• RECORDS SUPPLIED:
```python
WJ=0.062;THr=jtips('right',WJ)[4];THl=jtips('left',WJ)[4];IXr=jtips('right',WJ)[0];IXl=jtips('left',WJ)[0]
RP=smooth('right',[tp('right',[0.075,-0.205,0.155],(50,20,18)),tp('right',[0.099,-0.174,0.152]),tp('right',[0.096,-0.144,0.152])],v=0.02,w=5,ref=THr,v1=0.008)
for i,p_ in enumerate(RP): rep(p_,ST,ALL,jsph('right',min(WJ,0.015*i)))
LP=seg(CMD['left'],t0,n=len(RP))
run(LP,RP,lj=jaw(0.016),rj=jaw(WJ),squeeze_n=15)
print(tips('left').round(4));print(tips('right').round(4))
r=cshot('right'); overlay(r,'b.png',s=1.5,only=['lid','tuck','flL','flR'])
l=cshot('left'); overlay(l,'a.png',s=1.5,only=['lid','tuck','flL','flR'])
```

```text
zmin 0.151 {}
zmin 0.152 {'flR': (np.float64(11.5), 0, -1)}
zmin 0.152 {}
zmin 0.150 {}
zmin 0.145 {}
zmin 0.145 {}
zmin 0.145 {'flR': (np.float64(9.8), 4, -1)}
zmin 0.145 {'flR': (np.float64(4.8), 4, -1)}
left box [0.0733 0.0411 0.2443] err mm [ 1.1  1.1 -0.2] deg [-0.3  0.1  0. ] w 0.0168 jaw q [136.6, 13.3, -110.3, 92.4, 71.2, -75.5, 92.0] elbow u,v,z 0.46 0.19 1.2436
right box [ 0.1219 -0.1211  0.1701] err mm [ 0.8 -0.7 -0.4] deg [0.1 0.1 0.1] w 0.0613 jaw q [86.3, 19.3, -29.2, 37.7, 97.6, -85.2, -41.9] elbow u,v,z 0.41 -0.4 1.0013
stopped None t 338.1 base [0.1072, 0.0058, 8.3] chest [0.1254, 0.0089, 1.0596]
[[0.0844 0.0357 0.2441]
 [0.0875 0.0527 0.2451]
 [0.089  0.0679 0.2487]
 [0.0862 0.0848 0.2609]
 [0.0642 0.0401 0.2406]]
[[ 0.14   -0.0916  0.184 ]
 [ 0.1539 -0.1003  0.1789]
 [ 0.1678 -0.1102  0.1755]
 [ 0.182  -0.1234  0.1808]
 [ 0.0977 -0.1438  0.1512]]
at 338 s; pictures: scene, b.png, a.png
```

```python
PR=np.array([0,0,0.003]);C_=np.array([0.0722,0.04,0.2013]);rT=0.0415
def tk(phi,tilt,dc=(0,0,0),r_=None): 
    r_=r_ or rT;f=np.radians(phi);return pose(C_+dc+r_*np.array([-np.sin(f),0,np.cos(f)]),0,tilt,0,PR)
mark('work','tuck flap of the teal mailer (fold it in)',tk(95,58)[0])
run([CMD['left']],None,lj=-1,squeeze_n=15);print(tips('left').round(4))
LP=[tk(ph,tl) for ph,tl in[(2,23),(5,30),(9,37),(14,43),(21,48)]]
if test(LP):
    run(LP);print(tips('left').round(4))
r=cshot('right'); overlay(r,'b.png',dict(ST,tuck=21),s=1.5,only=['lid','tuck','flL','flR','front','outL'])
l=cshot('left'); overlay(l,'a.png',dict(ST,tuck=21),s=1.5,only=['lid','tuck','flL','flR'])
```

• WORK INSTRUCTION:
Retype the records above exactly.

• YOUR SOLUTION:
```python
WJ=0.062;THr=jtips('right',WJ)[4];THl=jtips('left',WJ)[4];IXr=jtips('right',WJ)[0];IXl=jtips('left',WJ)[0]
RP=smooth('right',[tp('right',[0.075,-0.205,0.155],(50,20,18)),tp('right',[0.099,-0.174,0.152]),tp('right',[0.096,-0.144,0.152])],v=0.02,w=5,ref=THr,v1=0.008)
for i,p_ in enumerate(RP): rep(p_,ST,ALL,jsph('right',min(WJ,0.015*i)))
LP=seg(CMD['left'],t0,n=len(RP))
run(LP,RP,lj=jaw(0.016),rj=jaw(WJ),squeeze_n=15)
print(tips('left').round(4));print(tips('right').round(4))
r=cshot('right'); overlay(r,'b.png',s=1.5,only=['lid','tuck','flL','flR'])
l=cshot('left'); overlay(l,'a.png',s=1.5,only=['lid','tuck','flL','flR'])
```

```text
zmin 0.151 {}
zmin 0.152 {'flR': (np.float64(11.5), 0, -1)}
zmin 0.152 {}
zmin 0.150 {}
zmin 0.145 {}
zmin 0.145 {}
zmin 0.145 {'flR': (np.float64(9.8), 4, -1)}
zmin 0.145 {'flR': (np.float64(4.8), 4, -1)}
left box [0.0733 0.0411 0.2443] err mm [ 1.1  1.1 -0.2] deg [-0.3  0.1  0. ] w 0.0168 jaw q [136.6, 13.3, -110.3, 92.4, 71.2, -75.5, 92.0] elbow u,v,z 0.46 0.19 1.2436
right box [ 0.1219 -0.1211  0.1701] err mm [ 0.8 -0.7 -0.4] deg [0.1 0.1 0.1] w 0.0613 jaw q [86.3, 19.3, -29.2, 37.7, 97.6, -85.2, -41.9] elbow u,v,z 0.41 -0.4 1.0013
stopped None t 338.1 base [0.1072, 0.0058, 8.3] chest [0.1254, 0.0089, 1.0596]
[[0.0844 0.0357 0.2441]
 [0.0875 0.0527 0.2451]
 [0.089  0.0679 0.2487]
 [0.0862 0.0848 0.2609]
 [0.0642 0.0401 0.2406]]
[[ 0.14   -0.0916  0.184 ]
 [ 0.1539 -0.1003  0.1789]
 [ 0.1678 -0.1102  0.1755]
 [ 0.182  -0.1234  0.1808]
 [ 0.0977 -0.1438  0.1512]]
at 338 s; pictures: scene, b.png, a.png
```

```python
PR=np.array([0,0,0.003]);C_=np.array([0.0722,0.04,0.2013]);rT=0.0415
def tk(phi,tilt,dc=(0,0,0),r_=None): 
    r_=r_ or rT;f=np.radians(phi);return pose(C_+dc+r_*np.array([-np.sin(f),0,np.cos(f)]),0,tilt,0,PR)
mark('work','tuck flap of the teal mailer (fold it in)',tk(95,58)[0])
run([CMD['left']],None,lj=-1,squeeze_n=15);print(tips('left').round(4))
LP=[tk(ph,tl) for ph,tl in[(2,23),(5,30),(9,37),(14,43),(21,48)]]
if test(LP):
    run(LP);print(tips('left').round(4))
r=cshot('right'); overlay(r,'b.png',dict(ST,tuck=21),s=1.5,only=['lid','tuck','flL','flR','front','outL'])
l=cshot('left'); overlay(l,'a.png',dict(ST,tuck=21),s=1.5,only=['lid','tuck','flL','flR'])
```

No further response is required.